Крестоносцы не преминули тут же воспользоваться успехом и принялись грабить Константинополь. Одна из латинских хроник, описывавших поток и разграбление, которым подвергся город, так и называется – «Константинопольское опустошение». Дворцы, храмы, купеческие склады, дома зажиточных и не очень константинопольцев – ничто не миновала участь быть разграбленным, разоренным, разрушенным и сожженным. Грабеж продолжался три дня, и в нем погибло невооброзимое количество произведений искусства и рукописных книг, способных заинтересовать безграмотных крестоносцев лишь своими драгоценными окладами, которые беспощадно сдирались, рубились на куски, переплавлялись. Сокровища же человеческой мысли втаптывались при этом в грязь или гибли во всепожирающем огне.
Трогательный плач по разграбленному Константинополю оставил в своем историческом сочинении очевидец событий Никита Хониат, начав его обращением к византийской столице: «О город, город, око всех городов, предмет рассказов во всем мире, зрелище превыше мира, кормилец церквей, вождь веры, путеводитель православия, попечитель просвещения, всякого блага вместилище! И ты испил чашу гнева от руки Господней, и ты сделался жертвой огня, еще более лютого, чем огонь, ниспавший древле на пять городов!»
Особенно впечатляет описанная историком сцена разграбления Св. Софии, во время которого западные варвары ввели внутрь храма выючных животных, чтобы нагрузить их драгоценностями, а те, напуганные диковинным для них видом помещения и толпой, пачкали пол святыни испражнениями: «О разграблении храма нельзя и слушать равнодушно. Святые налои (имеются в виду высокие столики для чтения стоя), затканные драгоценностями и необыкновенной красоты, приводившей в изумление, были разрублены на куски и разделены между воинами вместе с другими великолепными вещами. Когда им было нужно вынести из храма священные сосуды, предметы необыкновенного искусства и чрезвычайной редкости, серебро и золото, которым были обложены кафедры, амвоны и врата, они ввели в притворы храмов мулов и лошадей с седлами; животные, пугаясь блестящего пола, не хотели войти, но они били их и таким образом оскверняли их калом и кровью священный пол храма».
Русский очевидец погрома столицы Византии, автор «Повести о взятии Царьграда фрягами», писал: «Церкви в граде и вне града пограбиша все, им же не можем числа, ни красоты их сказати». Грабители не оставили в покое даже прах византийских императоров. Ворвавшись в усыпальницы василевсов, рыцари вскрывали саркофаги: внимание привлекали лишь драгоценности, серебро и золото.

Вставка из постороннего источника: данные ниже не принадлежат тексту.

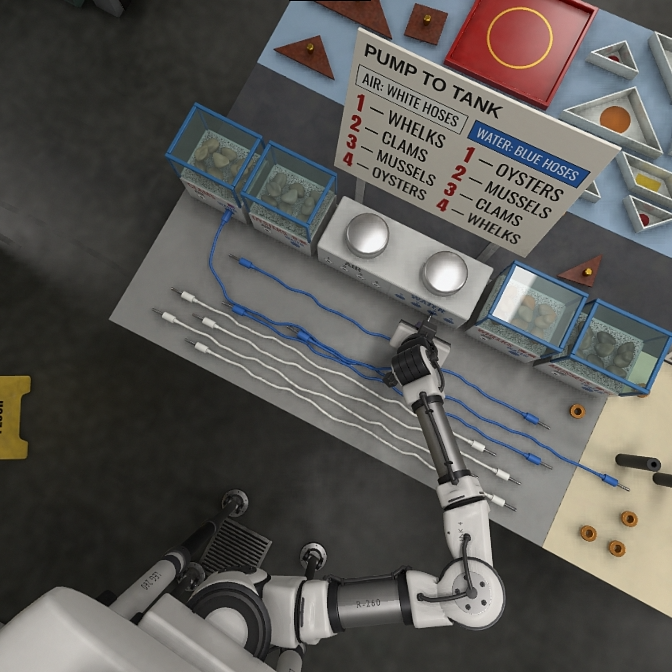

Помимо церковных святынь, крестоносные грабители нанесли непоправимый урон античному искусству, уничтожив десятки знаменитых статуй, украшавших дворцы, улицы, площади и ипподром Константинополя. Как и в золотых и серебряных украшениях, рыцари ценили в искусных древних скульптурах лишь металл, из которого они были изготовлены. Вследствие этого были разрублены на части и переплавлены бронзовые статуи: Геры Самосатской, стоявшая на одной из площадей города; изображение сидящего в накинутой на плечи шкуре немейского льва Геракла работы знаменитого Лисиппа, украшавшее спи´ну ипподрома; колоссальная по своим размерам статуя Беллерофонта, изображенного восседавшим верхом на крылатом коне Пегасе. Последняя статуя была столь громадна, что, по словам Робера де Клари, «на крупе коня свили себе гнезда десять цапель: каждый год птицы возвращались в свои гнезда и откладывали яйца».